Si Emmanuel Macron poursuit sur sa lancée, il devrait bientôt remettre en cause l’âge légal de la retraite. A moins que son choix se porte d’abord sur le salaire minimum. On peut en tout cas faire confiance au ministre de l’Economie pour bousculer ses camarades socialistes.

C’est même devenu une sorte de spécialité : pour mémoire, ses propos sur la « fausse idée » des 35 h, ou ceux, plus récents, sur le statut des fonctionnaires, jugé « plus adéquat » ni « justifié ».

En d’autres temps, un gouvernement de gauche aurait eu du mal à garder dans ses rangs un tel trublion. Mais les temps ont changé. Emmanuel Macron à Bercy, c’est la preuve que la majorité est prête à réformer. Quitte à tester l’idée d’une remise en cause de certains acquis sociaux.

La prochaine conférence sociale, le 19 octobre, promet d’être animée. Posture offensive d’un côté, défensive de l’autre.
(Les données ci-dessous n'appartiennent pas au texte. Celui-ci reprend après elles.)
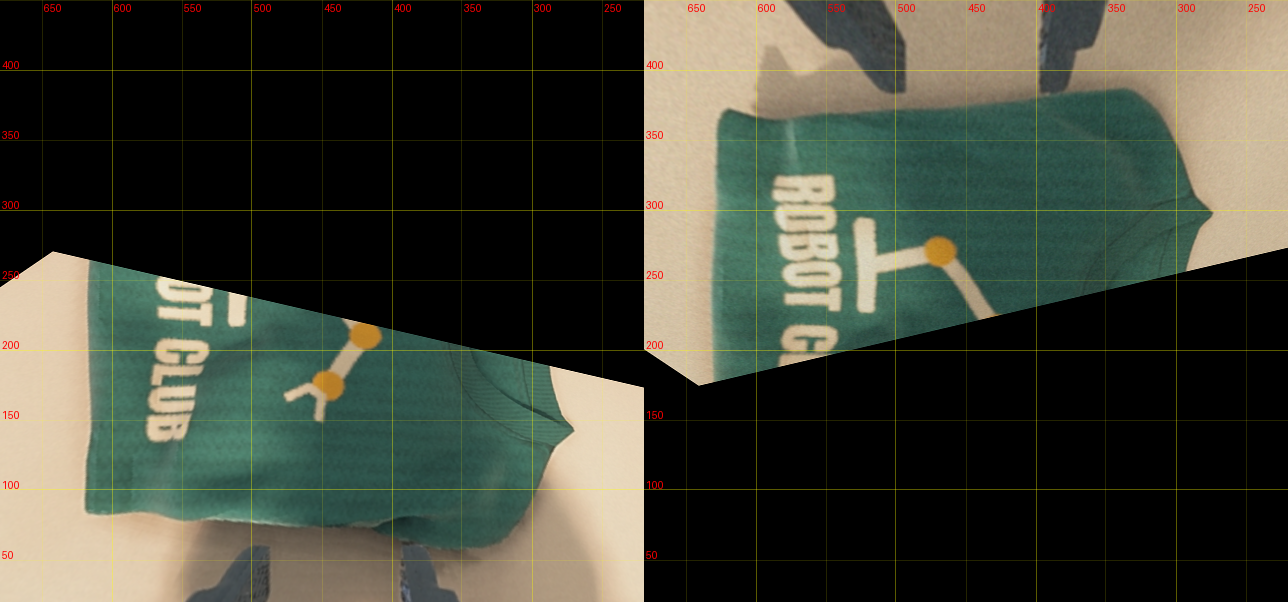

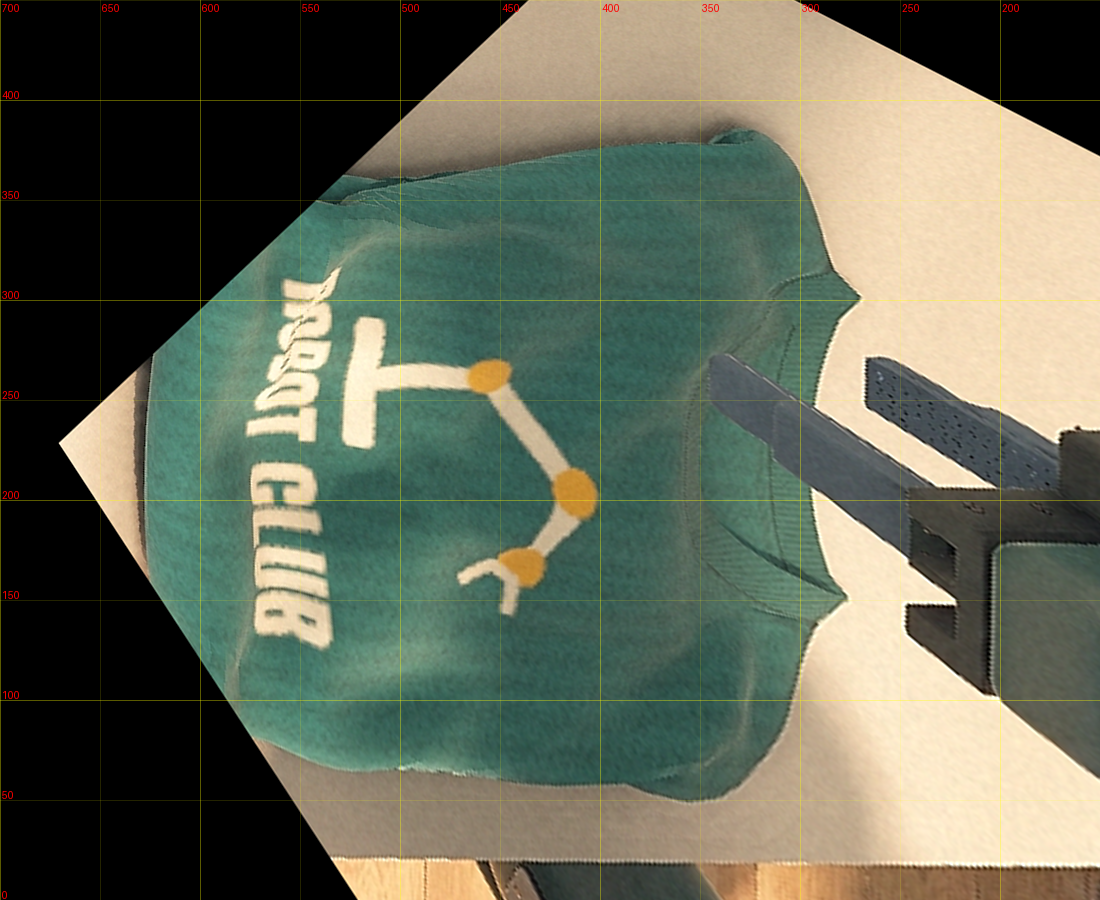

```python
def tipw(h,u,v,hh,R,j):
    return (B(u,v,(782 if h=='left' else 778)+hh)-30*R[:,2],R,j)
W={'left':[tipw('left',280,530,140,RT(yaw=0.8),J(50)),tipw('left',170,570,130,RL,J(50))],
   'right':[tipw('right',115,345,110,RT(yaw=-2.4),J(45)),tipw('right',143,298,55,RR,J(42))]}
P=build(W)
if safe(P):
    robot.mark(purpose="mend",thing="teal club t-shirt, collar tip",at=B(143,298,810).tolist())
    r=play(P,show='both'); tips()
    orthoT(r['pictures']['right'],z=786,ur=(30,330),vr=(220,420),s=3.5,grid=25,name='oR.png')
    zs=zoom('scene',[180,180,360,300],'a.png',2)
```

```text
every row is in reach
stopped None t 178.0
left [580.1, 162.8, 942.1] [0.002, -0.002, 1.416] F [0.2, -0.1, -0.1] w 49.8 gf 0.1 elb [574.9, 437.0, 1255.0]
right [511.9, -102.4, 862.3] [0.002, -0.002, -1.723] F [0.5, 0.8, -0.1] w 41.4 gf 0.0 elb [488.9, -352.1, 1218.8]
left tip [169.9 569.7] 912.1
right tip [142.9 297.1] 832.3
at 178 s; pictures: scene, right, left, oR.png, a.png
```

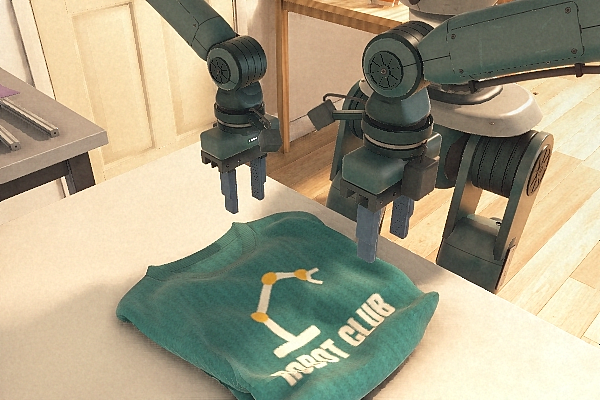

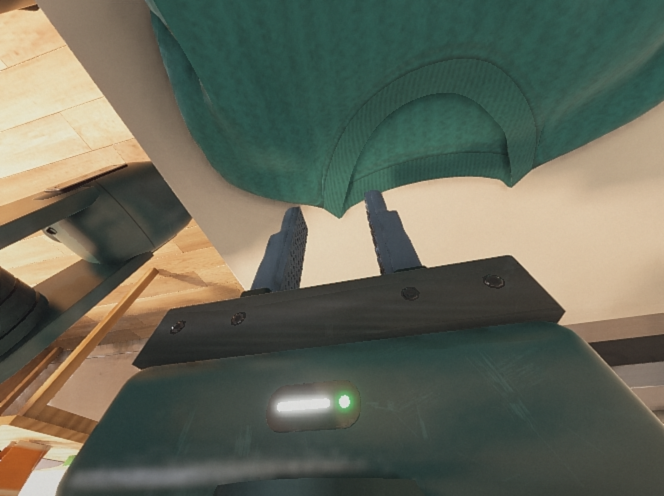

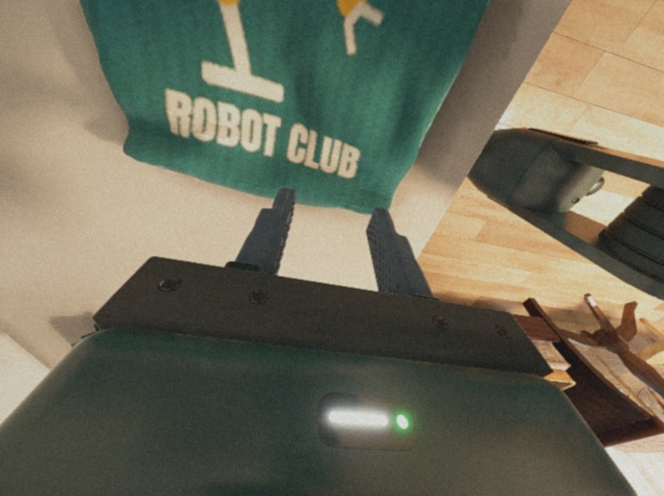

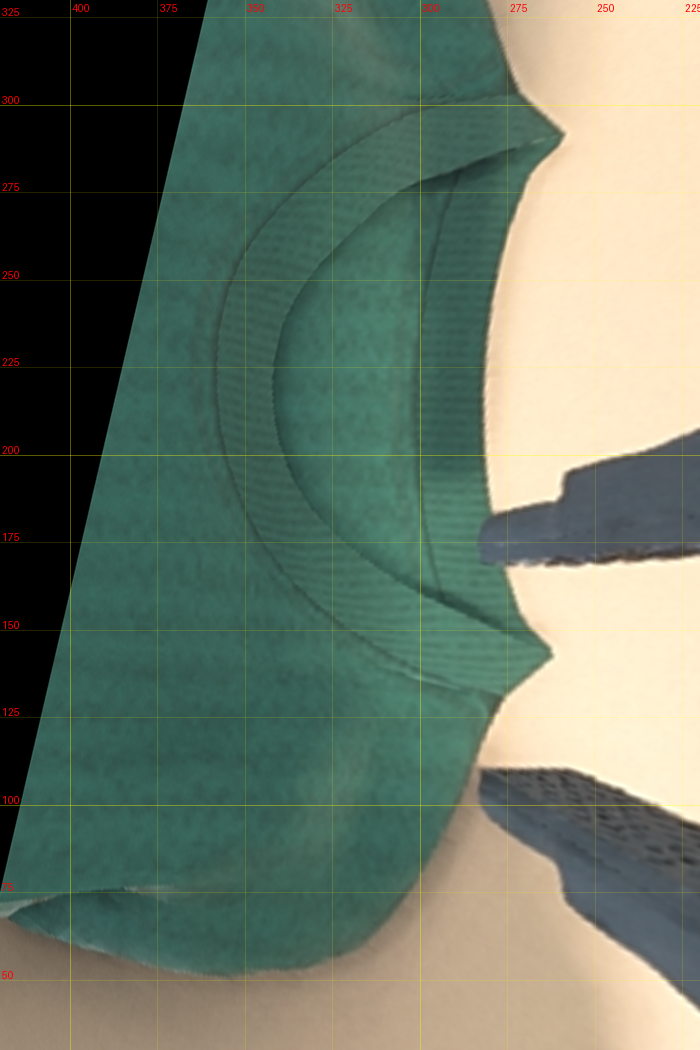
D’autant que la rentrée a vu se multiplier les rapports sur le droit du travail, et les propositions pour le rénover.

Ce qui est frappant dans le débat actuel, c’est de voir à quel point les idées véritablement nouvelles en matière de droits sociaux peinent à émerger.

Comme si la crise interdisait de nouvelles conquêtes.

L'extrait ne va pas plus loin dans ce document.